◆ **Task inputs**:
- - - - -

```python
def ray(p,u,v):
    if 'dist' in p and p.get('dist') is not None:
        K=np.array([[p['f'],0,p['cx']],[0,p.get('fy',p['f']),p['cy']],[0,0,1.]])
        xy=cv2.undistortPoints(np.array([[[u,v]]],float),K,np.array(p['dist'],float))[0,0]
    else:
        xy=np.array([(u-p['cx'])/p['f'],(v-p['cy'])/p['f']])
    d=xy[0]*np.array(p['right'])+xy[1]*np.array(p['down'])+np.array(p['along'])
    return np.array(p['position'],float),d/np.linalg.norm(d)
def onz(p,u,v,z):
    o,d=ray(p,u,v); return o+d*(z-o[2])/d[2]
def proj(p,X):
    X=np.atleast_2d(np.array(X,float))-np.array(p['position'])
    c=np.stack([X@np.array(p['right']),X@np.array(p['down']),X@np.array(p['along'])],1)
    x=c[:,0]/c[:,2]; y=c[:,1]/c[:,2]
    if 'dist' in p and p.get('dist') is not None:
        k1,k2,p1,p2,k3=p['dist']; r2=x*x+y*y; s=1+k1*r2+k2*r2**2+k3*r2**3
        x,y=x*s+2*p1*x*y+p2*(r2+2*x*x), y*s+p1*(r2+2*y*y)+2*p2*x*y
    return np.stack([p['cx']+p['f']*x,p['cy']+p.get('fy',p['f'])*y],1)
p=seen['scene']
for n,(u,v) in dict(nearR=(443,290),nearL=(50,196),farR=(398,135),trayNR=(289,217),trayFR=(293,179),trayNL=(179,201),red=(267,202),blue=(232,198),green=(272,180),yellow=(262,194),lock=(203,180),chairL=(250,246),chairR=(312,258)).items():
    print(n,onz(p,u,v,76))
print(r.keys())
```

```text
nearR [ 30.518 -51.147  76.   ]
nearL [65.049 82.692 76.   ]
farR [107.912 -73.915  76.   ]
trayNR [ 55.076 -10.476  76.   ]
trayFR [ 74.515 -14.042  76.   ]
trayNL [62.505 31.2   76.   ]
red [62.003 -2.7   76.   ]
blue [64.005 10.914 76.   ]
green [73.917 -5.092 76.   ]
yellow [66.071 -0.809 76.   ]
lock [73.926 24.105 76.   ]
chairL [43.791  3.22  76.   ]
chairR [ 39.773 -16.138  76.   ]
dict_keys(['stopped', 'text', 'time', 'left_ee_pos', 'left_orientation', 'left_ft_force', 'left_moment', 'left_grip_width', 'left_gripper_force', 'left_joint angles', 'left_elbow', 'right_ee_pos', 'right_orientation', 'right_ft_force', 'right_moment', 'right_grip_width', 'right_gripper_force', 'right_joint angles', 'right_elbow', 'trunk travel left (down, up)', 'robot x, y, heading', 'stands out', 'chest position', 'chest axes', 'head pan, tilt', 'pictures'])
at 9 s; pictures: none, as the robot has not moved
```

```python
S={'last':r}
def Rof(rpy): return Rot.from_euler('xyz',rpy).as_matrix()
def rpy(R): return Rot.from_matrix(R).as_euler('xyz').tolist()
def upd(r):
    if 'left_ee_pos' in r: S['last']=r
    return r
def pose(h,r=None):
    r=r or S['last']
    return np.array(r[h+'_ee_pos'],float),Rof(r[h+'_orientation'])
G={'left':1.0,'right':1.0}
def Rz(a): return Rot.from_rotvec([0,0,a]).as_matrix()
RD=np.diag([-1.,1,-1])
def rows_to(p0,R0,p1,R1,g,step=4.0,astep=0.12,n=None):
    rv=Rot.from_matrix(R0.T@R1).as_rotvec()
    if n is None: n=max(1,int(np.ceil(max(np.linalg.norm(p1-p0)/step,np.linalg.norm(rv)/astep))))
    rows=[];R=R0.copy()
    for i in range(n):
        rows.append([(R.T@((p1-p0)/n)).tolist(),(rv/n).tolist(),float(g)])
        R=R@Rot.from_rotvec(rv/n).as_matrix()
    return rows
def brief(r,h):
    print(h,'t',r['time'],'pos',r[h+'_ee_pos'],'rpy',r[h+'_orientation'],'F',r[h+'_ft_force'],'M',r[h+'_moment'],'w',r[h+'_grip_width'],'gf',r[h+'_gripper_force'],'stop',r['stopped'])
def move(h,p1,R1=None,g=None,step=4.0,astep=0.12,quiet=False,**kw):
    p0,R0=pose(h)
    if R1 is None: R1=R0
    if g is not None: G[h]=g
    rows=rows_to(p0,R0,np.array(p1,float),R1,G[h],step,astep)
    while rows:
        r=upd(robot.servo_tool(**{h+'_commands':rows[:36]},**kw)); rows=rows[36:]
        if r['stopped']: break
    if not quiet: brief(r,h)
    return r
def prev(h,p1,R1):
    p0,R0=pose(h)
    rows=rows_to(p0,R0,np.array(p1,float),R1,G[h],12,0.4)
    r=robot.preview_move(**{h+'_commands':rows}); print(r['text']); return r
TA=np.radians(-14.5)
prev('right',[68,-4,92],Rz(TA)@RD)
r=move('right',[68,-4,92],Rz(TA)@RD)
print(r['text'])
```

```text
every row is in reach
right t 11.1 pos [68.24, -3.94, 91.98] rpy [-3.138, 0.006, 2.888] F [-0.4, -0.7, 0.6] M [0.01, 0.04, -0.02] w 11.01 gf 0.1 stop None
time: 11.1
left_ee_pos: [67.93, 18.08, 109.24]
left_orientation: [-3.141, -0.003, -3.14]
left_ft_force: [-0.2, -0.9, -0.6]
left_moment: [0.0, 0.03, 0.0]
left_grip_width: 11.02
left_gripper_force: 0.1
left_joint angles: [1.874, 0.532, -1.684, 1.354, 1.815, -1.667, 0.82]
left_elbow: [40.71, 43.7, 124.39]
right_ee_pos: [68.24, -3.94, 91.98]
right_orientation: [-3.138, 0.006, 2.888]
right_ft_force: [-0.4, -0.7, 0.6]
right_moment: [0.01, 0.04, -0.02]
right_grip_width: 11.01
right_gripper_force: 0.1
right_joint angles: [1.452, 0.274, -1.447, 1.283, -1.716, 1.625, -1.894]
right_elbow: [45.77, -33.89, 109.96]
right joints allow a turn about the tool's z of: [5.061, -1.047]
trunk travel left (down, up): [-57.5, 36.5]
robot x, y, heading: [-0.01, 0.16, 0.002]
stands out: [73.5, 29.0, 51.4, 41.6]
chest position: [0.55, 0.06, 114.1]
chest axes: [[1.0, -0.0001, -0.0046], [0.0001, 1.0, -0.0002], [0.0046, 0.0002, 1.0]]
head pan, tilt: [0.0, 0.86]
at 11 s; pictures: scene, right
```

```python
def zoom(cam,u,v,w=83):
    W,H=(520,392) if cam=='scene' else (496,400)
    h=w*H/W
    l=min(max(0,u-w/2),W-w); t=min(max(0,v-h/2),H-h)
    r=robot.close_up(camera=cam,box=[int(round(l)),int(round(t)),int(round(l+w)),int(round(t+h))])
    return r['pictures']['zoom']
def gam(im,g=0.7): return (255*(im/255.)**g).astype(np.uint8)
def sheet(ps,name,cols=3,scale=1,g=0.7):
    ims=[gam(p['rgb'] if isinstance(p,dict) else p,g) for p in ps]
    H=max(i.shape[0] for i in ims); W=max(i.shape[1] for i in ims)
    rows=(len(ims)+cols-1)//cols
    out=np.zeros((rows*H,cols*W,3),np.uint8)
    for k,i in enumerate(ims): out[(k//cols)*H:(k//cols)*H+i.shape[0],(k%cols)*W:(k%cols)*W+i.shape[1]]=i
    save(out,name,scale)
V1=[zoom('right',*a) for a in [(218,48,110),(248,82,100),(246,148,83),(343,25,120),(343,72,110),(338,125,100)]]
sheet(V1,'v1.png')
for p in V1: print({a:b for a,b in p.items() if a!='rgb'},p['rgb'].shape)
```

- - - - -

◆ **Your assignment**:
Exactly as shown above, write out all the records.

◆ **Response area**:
```python
def ray(p,u,v):
    if 'dist' in p and p.get('dist') is not None:
        K=np.array([[p['f'],0,p['cx']],[0,p.get('fy',p['f']),p['cy']],[0,0,1.]])
        xy=cv2.undistortPoints(np.array([[[u,v]]],float),K,np.array(p['dist'],float))[0,0]
    else:
        xy=np.array([(u-p['cx'])/p['f'],(v-p['cy'])/p['f']])
    d=xy[0]*np.array(p['right'])+xy[1]*np.array(p['down'])+np.array(p['along'])
    return np.array(p['position'],float),d/np.linalg.norm(d)
def onz(p,u,v,z):
    o,d=ray(p,u,v); return o+d*(z-o[2])/d[2]
def proj(p,X):
    X=np.atleast_2d(np.array(X,float))-np.array(p['position'])
    c=np.stack([X@np.array(p['right']),X@np.array(p['down']),X@np.array(p['along'])],1)
    x=c[:,0]/c[:,2]; y=c[:,1]/c[:,2]
    if 'dist' in p and p.get('dist') is not None:
        k1,k2,p1,p2,k3=p['dist']; r2=x*x+y*y; s=1+k1*r2+k2*r2**2+k3*r2**3
        x,y=x*s+2*p1*x*y+p2*(r2+2*x*x), y*s+p1*(r2+2*y*y)+2*p2*x*y
    return np.stack([p['cx']+p['f']*x,p['cy']+p.get('fy',p['f'])*y],1)
p=seen['scene']
for n,(u,v) in dict(nearR=(443,290),nearL=(50,196),farR=(398,135),trayNR=(289,217),trayFR=(293,179),trayNL=(179,201),red=(267,202),blue=(232,198),green=(272,180),yellow=(262,194),lock=(203,180),chairL=(250,246),chairR=(312,258)).items():
    print(n,onz(p,u,v,76))
print(r.keys())
```

```text
nearR [ 30.518 -51.147  76.   ]
nearL [65.049 82.692 76.   ]
farR [107.912 -73.915  76.   ]
trayNR [ 55.076 -10.476  76.   ]
trayFR [ 74.515 -14.042  76.   ]
trayNL [62.505 31.2   76.   ]
red [62.003 -2.7   76.   ]
blue [64.005 10.914 76.   ]
green [73.917 -5.092 76.   ]
yellow [66.071 -0.809 76.   ]
lock [73.926 24.105 76.   ]
chairL [43.791  3.22  76.   ]
chairR [ 39.773 -16.138  76.   ]
dict_keys(['stopped', 'text', 'time', 'left_ee_pos', 'left_orientation', 'left_ft_force', 'left_moment', 'left_grip_width', 'left_gripper_force', 'left_joint angles', 'left_elbow', 'right_ee_pos', 'right_orientation', 'right_ft_force', 'right_moment', 'right_grip_width', 'right_gripper_force', 'right_joint angles', 'right_elbow', 'trunk travel left (down, up)', 'robot x, y, heading', 'stands out', 'chest position', 'chest axes', 'head pan, tilt', 'pictures'])
at 9 s; pictures: none, as the robot has not moved
```

```python
S={'last':r}
def Rof(rpy): return Rot.from_euler('xyz',rpy).as_matrix()
def rpy(R): return Rot.from_matrix(R).as_euler('xyz').tolist()
def upd(r):
    if 'left_ee_pos' in r: S['last']=r
    return r
def pose(h,r=None):
    r=r or S['last']
    return np.array(r[h+'_ee_pos'],float),Rof(r[h+'_orientation'])
G={'left':1.0,'right':1.0}
def Rz(a): return Rot.from_rotvec([0,0,a]).as_matrix()
RD=np.diag([-1.,1,-1])
def rows_to(p0,R0,p1,R1,g,step=4.0,astep=0.12,n=None):
    rv=Rot.from_matrix(R0.T@R1).as_rotvec()
    if n is None: n=max(1,int(np.ceil(max(np.linalg.norm(p1-p0)/step,np.linalg.norm(rv)/astep))))
    rows=[];R=R0.copy()
    for i in range(n):
        rows.append([(R.T@((p1-p0)/n)).tolist(),(rv/n).tolist(),float(g)])
        R=R@Rot.from_rotvec(rv/n).as_matrix()
    return rows
def brief(r,h):
    print(h,'t',r['time'],'pos',r[h+'_ee_pos'],'rpy',r[h+'_orientation'],'F',r[h+'_ft_force'],'M',r[h+'_moment'],'w',r[h+'_grip_width'],'gf',r[h+'_gripper_force'],'stop',r['stopped'])
def move(h,p1,R1=None,g=None,step=4.0,astep=0.12,quiet=False,**kw):
    p0,R0=pose(h)
    if R1 is None: R1=R0
    if g is not None: G[h]=g
    rows=rows_to(p0,R0,np.array(p1,float),R1,G[h],step,astep)
    while rows:
        r=upd(robot.servo_tool(**{h+'_commands':rows[:36]},**kw)); rows=rows[36:]
        if r['stopped']: break
    if not quiet: brief(r,h)
    return r
def prev(h,p1,R1):
    p0,R0=pose(h)
    rows=rows_to(p0,R0,np.array(p1,float),R1,G[h],12,0.4)
    r=robot.preview_move(**{h+'_commands':rows}); print(r['text']); return r
TA=np.radians(-14.5)
prev('right',[68,-4,92],Rz(TA)@RD)
r=move('right',[68,-4,92],Rz(TA)@RD)
print(r['text'])
```

```text
every row is in reach
right t 11.1 pos [68.24, -3.94, 91.98] rpy [-3.138, 0.006, 2.888] F [-0.4, -0.7, 0.6] M [0.01, 0.04, -0.02] w 11.01 gf 0.1 stop None
time: 11.1
left_ee_pos: [67.93, 18.08, 109.24]
left_orientation: [-3.141, -0.003, -3.14]
left_ft_force: [-0.2, -0.9, -0.6]
left_moment: [0.0, 0.03, 0.0]
left_grip_width: 11.02
left_gripper_force: 0.1
left_joint angles: [1.874, 0.532, -1.684, 1.354, 1.815, -1.667, 0.82]
left_elbow: [40.71, 43.7, 124.39]
right_ee_pos: [68.24, -3.94, 91.98]
right_orientation: [-3.138, 0.006, 2.888]
right_ft_force: [-0.4, -0.7, 0.6]
right_moment: [0.01, 0.04, -0.02]
right_grip_width: 11.01
right_gripper_force: 0.1
right_joint angles: [1.452, 0.274, -1.447, 1.283, -1.716, 1.625, -1.894]
right_elbow: [45.77, -33.89, 109.96]
right joints allow a turn about the tool's z of: [5.061, -1.047]
trunk travel left (down, up): [-57.5, 36.5]
robot x, y, heading: [-0.01, 0.16, 0.002]
stands out: [73.5, 29.0, 51.4, 41.6]
chest position: [0.55, 0.06, 114.1]
chest axes: [[1.0, -0.0001, -0.0046], [0.0001, 1.0, -0.0002], [0.0046, 0.0002, 1.0]]
head pan, tilt: [0.0, 0.86]
at 11 s; pictures: scene, right
```

```python
def zoom(cam,u,v,w=83):
    W,H=(520,392) if cam=='scene' else (496,400)
    h=w*H/W
    l=min(max(0,u-w/2),W-w); t=min(max(0,v-h/2),H-h)
    r=robot.close_up(camera=cam,box=[int(round(l)),int(round(t)),int(round(l+w)),int(round(t+h))])
    return r['pictures']['zoom']
def gam(im,g=0.7): return (255*(im/255.)**g).astype(np.uint8)
def sheet(ps,name,cols=3,scale=1,g=0.7):
    ims=[gam(p['rgb'] if isinstance(p,dict) else p,g) for p in ps]
    H=max(i.shape[0] for i in ims); W=max(i.shape[1] for i in ims)
    rows=(len(ims)+cols-1)//cols
    out=np.zeros((rows*H,cols*W,3),np.uint8)
    for k,i in enumerate(ims): out[(k//cols)*H:(k//cols)*H+i.shape[0],(k%cols)*W:(k%cols)*W+i.shape[1]]=i
    save(out,name,scale)
V1=[zoom('right',*a) for a in [(218,48,110),(248,82,100),(246,148,83),(343,25,120),(343,72,110),(338,125,100)]]
sheet(V1,'v1.png')
for p in V1: print({a:b for a,b in p.items() if a!='rgb'},p['rgb'].shape)
```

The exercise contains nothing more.